Now, in middle-age, I look back and wonder — Who was that skinny kid? The one in the photo taken in girlfriend Tessa’s bedroom, where she dressed him up in a skinny tie and tight-pegged pants tapering to a pair of high-heeled Beatle boots, christening him “the hottest trick in Noe Valley.”

Was he: An aspiring writer and journalist? A wayward, college-educated youth in search of himself? A promiscuous lothario prowling the corners of the punk underground in search of casual sex, so easy to come by in the free-wheeling San Francisco of the 70’s? All of the above?

Whoever he was, I envy his freedom, his sex appeal, his cynical, smart-ass sense of humor and — most of all—his head of wavy blue-black hair.

Random memories come back in fits and starts: the first time I got laid… a girlfriend’s hairless transvestite roommate who turned tricks in the Tenderloin… the time I interviewed Jello Biafra of the Dead Kennedy’s when he ran for mayor of San Francisco. (He got 3 and half percent of the vote!)

What was and could have been I could have stayed in Texas after college, journalism degree in hand, and moved to an isolated hick town to pursue an inglorious career as a newspaper journalist (would I have earned a Pulitzer for my insightful profiles of west Texas cowboys and cattle ranchers?). But I was rescued from that fate when my friend Jim called one day and convinced me that California was the place to be and punk rock living was the life for me.

Actually, I was the one to decide that punk rock living was the life for me. I had been involved in the tiny punk scene in Austin as a pathetic dilletante. When I moved to San Francisco, I pursued the hard core punk lifestyle with dedicated abandon.

Jim wanted to move to San Francisco to pursue the “gay lifestyle” villified to great extent by televangelists and former beauty queens of the day, a life consisting largely of pounding disco and equally pounding sex.

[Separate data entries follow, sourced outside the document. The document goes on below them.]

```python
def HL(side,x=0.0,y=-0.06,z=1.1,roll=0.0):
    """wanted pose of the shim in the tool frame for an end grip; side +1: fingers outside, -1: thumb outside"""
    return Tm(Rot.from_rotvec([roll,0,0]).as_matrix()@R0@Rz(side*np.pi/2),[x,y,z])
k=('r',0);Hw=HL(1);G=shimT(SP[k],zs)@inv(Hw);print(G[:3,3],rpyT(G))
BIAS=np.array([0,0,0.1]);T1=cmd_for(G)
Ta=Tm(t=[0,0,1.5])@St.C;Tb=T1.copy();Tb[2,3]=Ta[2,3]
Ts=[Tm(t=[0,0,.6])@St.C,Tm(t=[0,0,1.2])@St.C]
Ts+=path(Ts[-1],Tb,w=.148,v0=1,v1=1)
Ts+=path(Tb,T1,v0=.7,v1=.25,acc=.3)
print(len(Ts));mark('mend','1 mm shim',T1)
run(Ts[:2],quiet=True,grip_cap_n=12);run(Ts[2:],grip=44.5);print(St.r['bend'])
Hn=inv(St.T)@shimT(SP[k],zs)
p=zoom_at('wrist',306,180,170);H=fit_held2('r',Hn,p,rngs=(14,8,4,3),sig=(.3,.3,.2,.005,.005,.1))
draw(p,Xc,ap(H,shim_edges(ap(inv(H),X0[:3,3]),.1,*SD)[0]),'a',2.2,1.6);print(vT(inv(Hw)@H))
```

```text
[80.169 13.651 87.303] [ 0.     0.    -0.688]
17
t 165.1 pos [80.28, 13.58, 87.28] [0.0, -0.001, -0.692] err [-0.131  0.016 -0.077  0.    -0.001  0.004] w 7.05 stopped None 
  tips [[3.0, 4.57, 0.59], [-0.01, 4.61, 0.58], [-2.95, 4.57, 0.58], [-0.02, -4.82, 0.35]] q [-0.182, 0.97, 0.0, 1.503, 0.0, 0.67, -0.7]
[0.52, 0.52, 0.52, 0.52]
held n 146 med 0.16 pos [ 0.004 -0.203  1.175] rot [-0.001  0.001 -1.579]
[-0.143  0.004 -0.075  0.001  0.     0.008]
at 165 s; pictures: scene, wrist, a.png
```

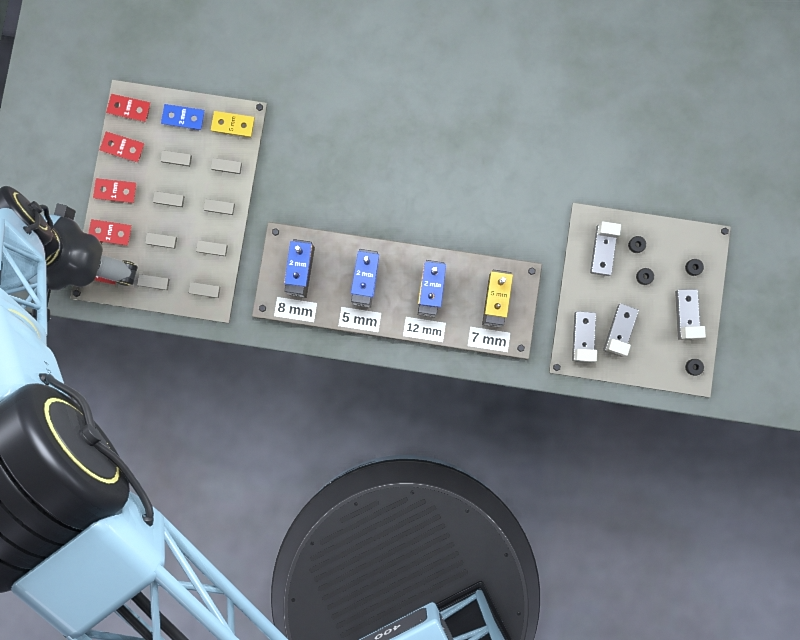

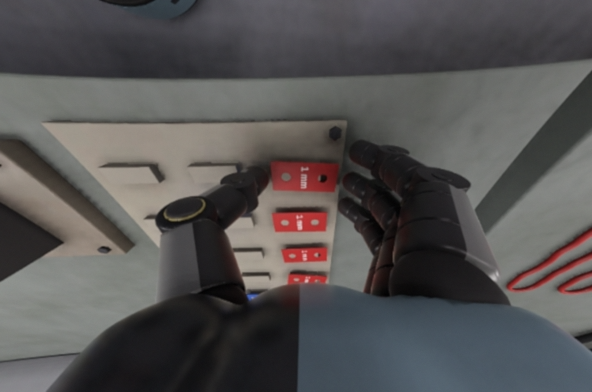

He didn’t think much of my punk rock aspirations, preferring the corporate life by day and the life of anonymous anal intercourse by night. My punk rock endeavors were, presumably, not on par with his sex club exploits.

In the Beginning

My new life as a punk rocker began in the sketchy Mission district of San Francisco. The Mission cholos found us inviting targets in our weird clothing and crazy-color hair. Since our anger was all feigned attitude and pretense, we were basically defenseless wimps.

First, I was mugged after I had been in The City for a month or two. I was walking east down 24th Street back to my Mission District apartment after midnight on a Sunday, perfectly straight, not stoned or drunk.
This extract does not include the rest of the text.